When cooking beans, discard the soaking water, and use fresh. Bring to a boil, skim the foam, and boil ten minutes uncovered. Again, this loosens the skins, and releases gaseous chemicals (oligosaccherides).
Don't add salt or baking soda to beans when cooking, but you can add a few fennel seeds, a slice of ginger, a bay leaf, or a strip of kombu (sea vegetable). These make beans more digestible. Cover and simmer until very soft, adding more water if needed.
Note about canned beans: Always drain and rinse them before eating because the liquid is very salty. Canned beans are more likely to cause gastric distress than those you cook yourself, because they're not cooked the same, and they're not fresh.

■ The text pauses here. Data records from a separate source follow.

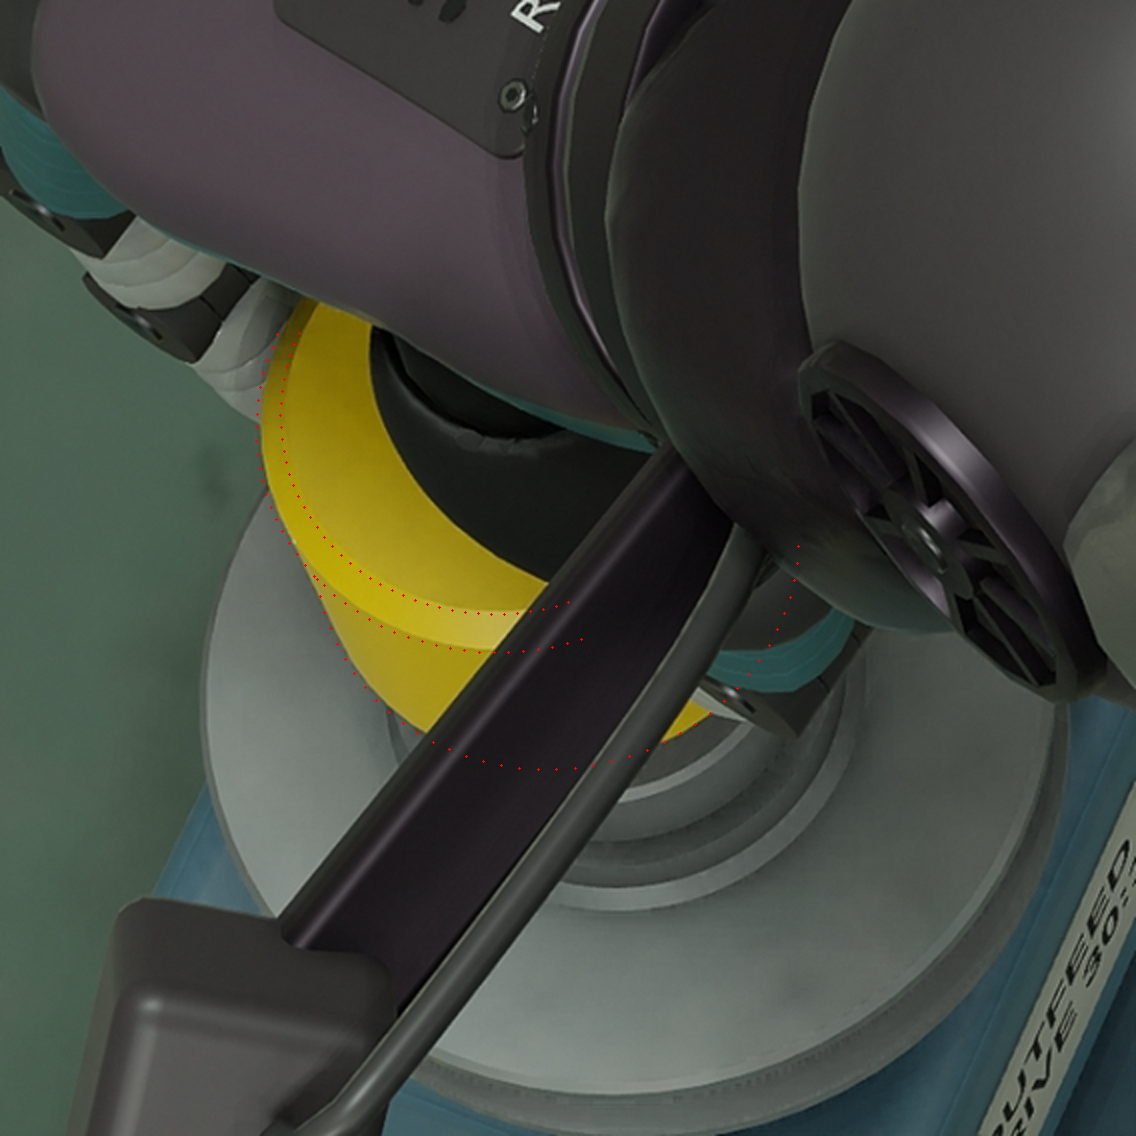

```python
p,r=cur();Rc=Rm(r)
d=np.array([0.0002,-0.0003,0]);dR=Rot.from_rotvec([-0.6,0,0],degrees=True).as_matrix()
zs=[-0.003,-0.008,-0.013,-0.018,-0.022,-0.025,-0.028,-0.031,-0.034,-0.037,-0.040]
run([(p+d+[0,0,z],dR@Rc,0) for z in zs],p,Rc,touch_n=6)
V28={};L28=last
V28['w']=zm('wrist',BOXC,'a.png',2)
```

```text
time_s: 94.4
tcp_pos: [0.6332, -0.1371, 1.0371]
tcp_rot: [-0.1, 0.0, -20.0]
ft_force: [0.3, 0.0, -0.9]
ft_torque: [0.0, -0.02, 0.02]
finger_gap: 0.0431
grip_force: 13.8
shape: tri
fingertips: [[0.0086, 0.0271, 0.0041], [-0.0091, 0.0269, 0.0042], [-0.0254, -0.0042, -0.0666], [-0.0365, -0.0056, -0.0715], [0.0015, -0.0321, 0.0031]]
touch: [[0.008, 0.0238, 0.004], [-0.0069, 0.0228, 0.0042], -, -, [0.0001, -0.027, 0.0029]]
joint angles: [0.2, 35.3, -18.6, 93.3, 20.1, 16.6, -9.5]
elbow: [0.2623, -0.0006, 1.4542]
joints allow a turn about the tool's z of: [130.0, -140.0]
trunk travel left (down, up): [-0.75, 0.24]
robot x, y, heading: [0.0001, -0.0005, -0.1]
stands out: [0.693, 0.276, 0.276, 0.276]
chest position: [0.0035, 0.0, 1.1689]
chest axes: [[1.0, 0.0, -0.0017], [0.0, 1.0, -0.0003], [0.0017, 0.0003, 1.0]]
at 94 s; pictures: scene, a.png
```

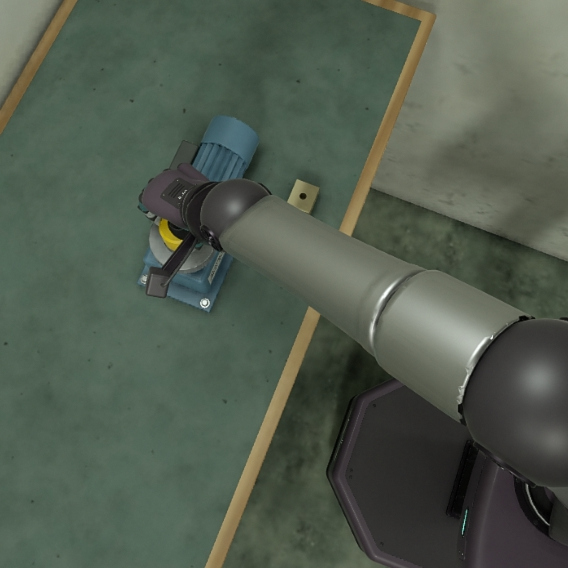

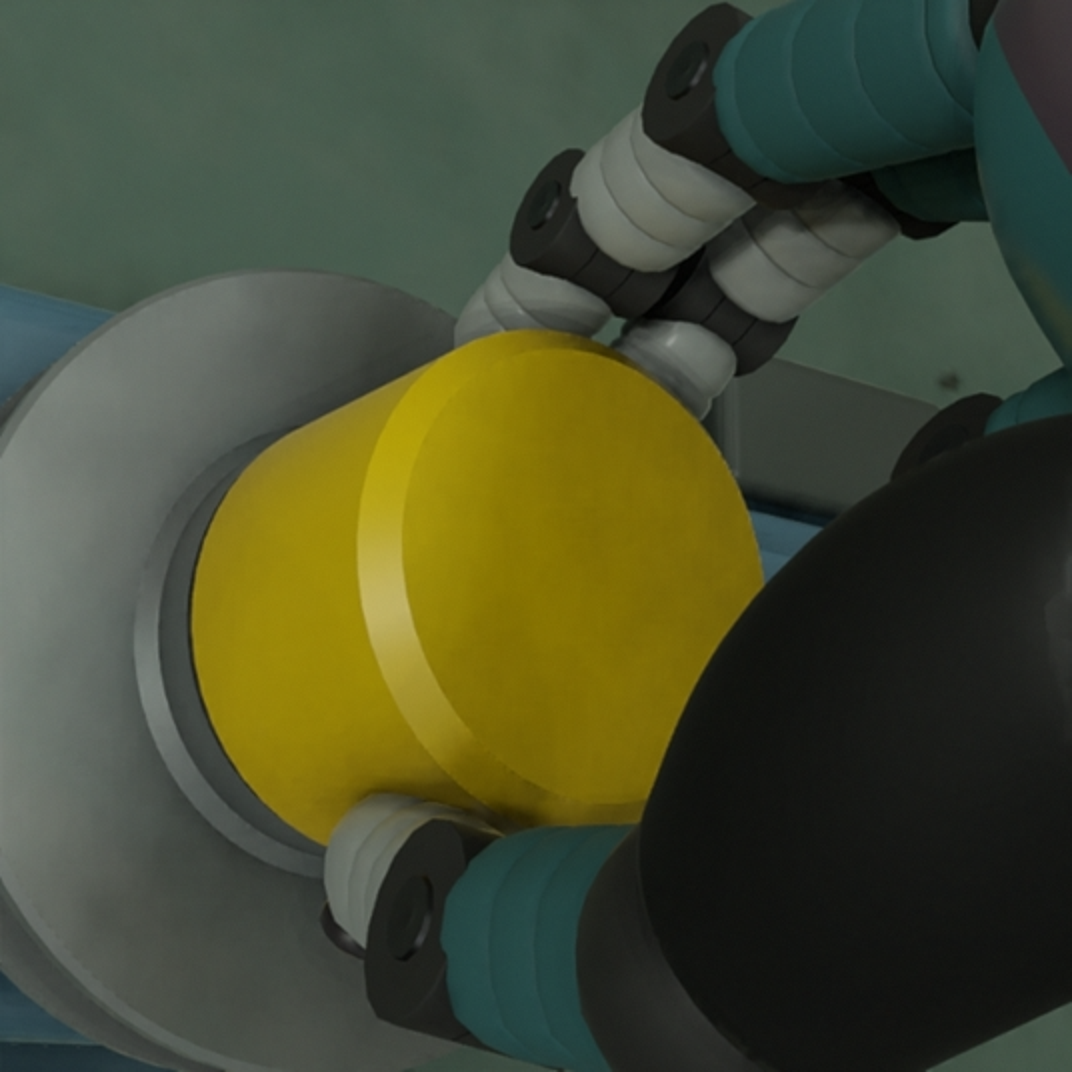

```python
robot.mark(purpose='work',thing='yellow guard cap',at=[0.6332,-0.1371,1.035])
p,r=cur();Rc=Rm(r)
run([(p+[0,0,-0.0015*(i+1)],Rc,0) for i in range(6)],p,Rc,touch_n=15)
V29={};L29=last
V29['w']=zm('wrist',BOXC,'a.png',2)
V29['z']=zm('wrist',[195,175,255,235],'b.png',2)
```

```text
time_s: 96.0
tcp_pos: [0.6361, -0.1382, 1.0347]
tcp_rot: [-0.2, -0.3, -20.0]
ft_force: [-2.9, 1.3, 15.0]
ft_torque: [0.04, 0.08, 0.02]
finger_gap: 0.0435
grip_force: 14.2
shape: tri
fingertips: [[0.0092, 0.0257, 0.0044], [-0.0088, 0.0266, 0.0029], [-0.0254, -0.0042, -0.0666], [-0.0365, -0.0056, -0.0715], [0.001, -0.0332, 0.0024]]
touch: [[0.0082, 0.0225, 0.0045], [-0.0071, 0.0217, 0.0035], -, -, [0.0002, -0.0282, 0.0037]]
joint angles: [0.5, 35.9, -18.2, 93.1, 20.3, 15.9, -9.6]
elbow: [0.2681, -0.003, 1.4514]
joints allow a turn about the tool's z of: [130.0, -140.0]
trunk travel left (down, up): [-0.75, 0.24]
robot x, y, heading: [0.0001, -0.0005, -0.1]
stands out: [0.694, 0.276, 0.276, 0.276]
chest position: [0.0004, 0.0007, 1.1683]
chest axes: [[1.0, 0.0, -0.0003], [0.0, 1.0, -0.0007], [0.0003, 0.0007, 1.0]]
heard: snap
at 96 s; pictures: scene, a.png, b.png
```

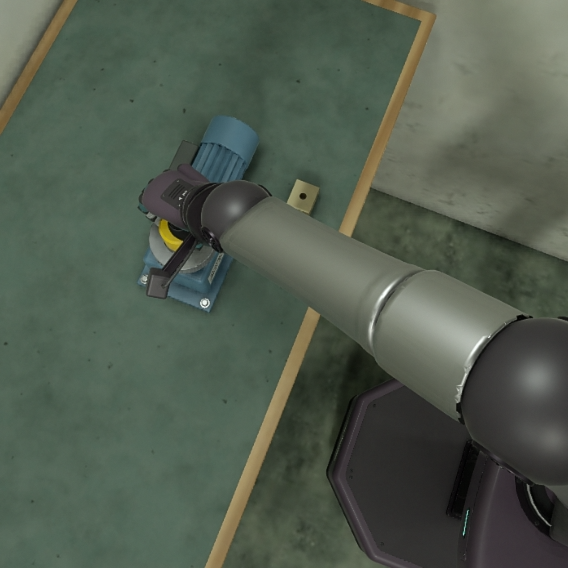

Foods combined with beans: Beans go down better combined with other foods to complete the protein - like whole grains and sometimes dairy. An example is burritos with whole wheat tortillas, refried beans, shredded cheesem. Rice and wheat with beans is a good trio.
Spicing makes beans much easier to digest. That's because herbs and spices are packed with vitamins, trace minerals, and natural pharmaceuticals which alter the chemistry of food. Good ones for beans and lentils are fennel, coriander, cumin, ginger, turmeric (for chick peas, and Indian dhals), paprika, asoefetida, cayenne, black pepper, and salt. Herbs such as thyme, bay leaf, basil, rosemary, marjoram, oregano, and cinnamon stick are also good. Consult recipes for proportions. Or experiment, but go easy until you hit on agreeable combinations and amounts.
1. Drink lots of water, especially first thing in the morning, also herbal teas, fruit juice, plus eat plenty of sweet, juicy fresh fruit to help clean your digestive tract.
2. Exercise regularly. Yoga is wonderful for digestion. So are walking, bicycling, and swimming.
3. Eat beans only with your main meal, which should be lunch because that's when your digestion is strongest. Have something light for supper, and try not to eat late, to give your digestion a rest.
4. Eat beans in soups and stews. The additional liquid seems to help.
5. When you're a new vegetarian, your digestion may not be able to keep up with your vegetarian ideals. If you're having severe distress, give yourself a break. Have an egg or cottage cheese or a few nuts, instead of beans. If you need to, have chicken or fish a few times a week for a while.